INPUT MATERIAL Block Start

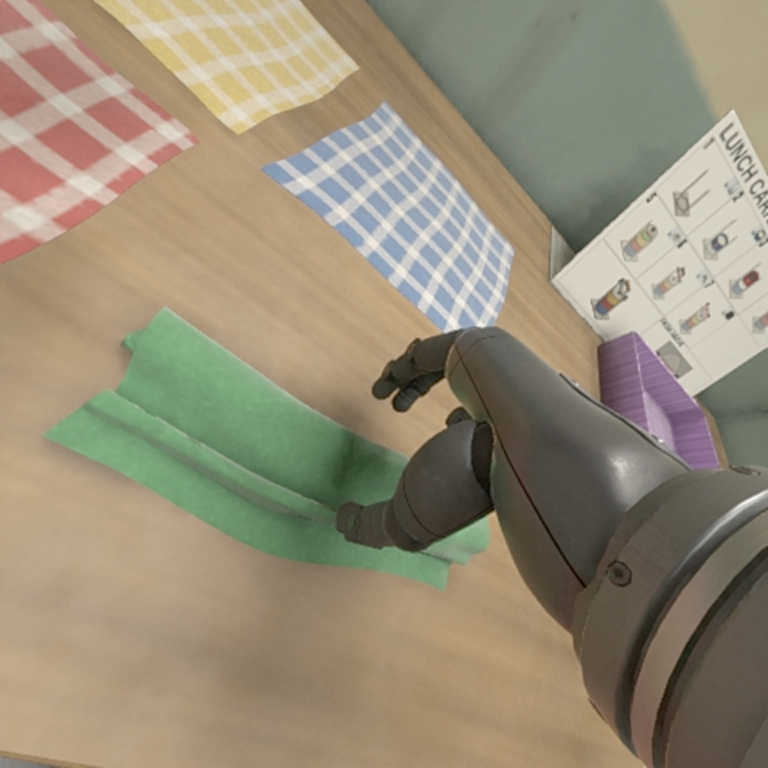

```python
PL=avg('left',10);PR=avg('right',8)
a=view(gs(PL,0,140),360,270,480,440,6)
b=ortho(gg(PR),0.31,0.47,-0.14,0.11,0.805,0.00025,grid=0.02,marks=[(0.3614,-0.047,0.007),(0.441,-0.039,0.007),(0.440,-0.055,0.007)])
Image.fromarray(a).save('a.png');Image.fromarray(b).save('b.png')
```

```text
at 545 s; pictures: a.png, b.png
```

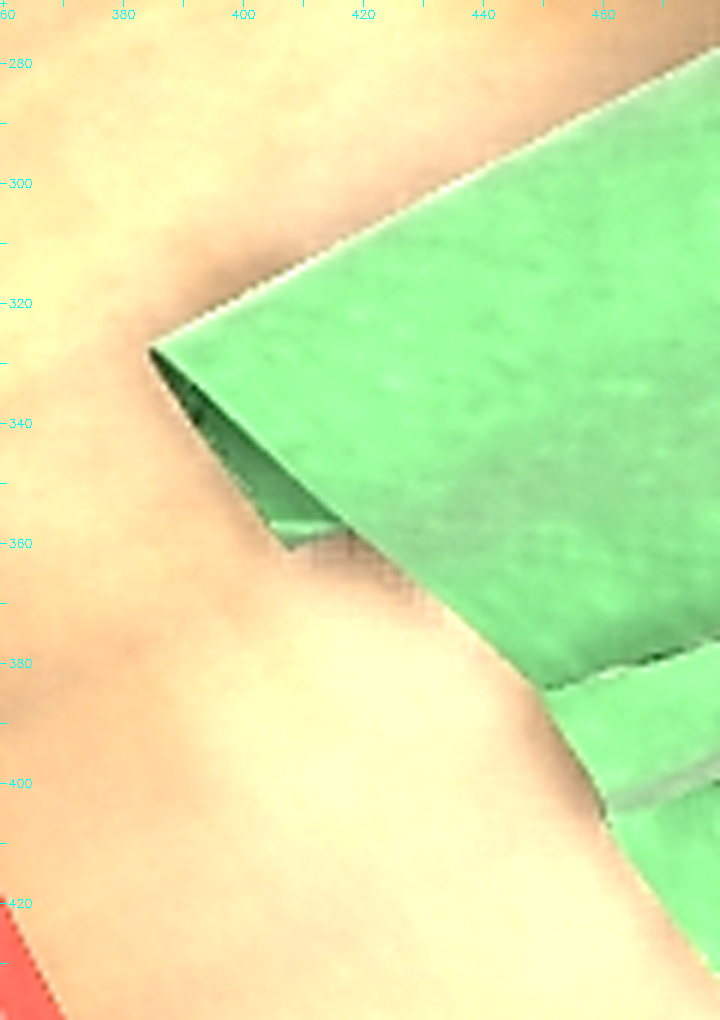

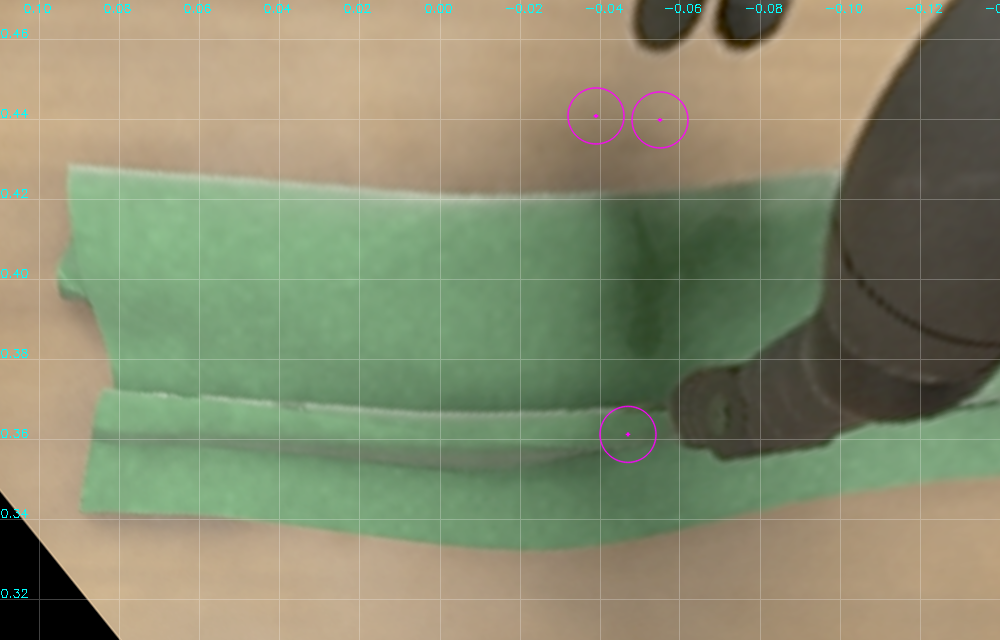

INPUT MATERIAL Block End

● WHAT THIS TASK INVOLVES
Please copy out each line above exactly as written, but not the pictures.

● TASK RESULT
```python
PL=avg('left',10);PR=avg('right',8)
a=view(gs(PL,0,140),360,270,480,440,6)
b=ortho(gg(PR),0.31,0.47,-0.14,0.11,0.805,0.00025,grid=0.02,marks=[(0.3614,-0.047,0.007),(0.441,-0.039,0.007),(0.440,-0.055,0.007)])
Image.fromarray(a).save('a.png');Image.fromarray(b).save('b.png')
```

```text
at 545 s; pictures: a.png, b.png
```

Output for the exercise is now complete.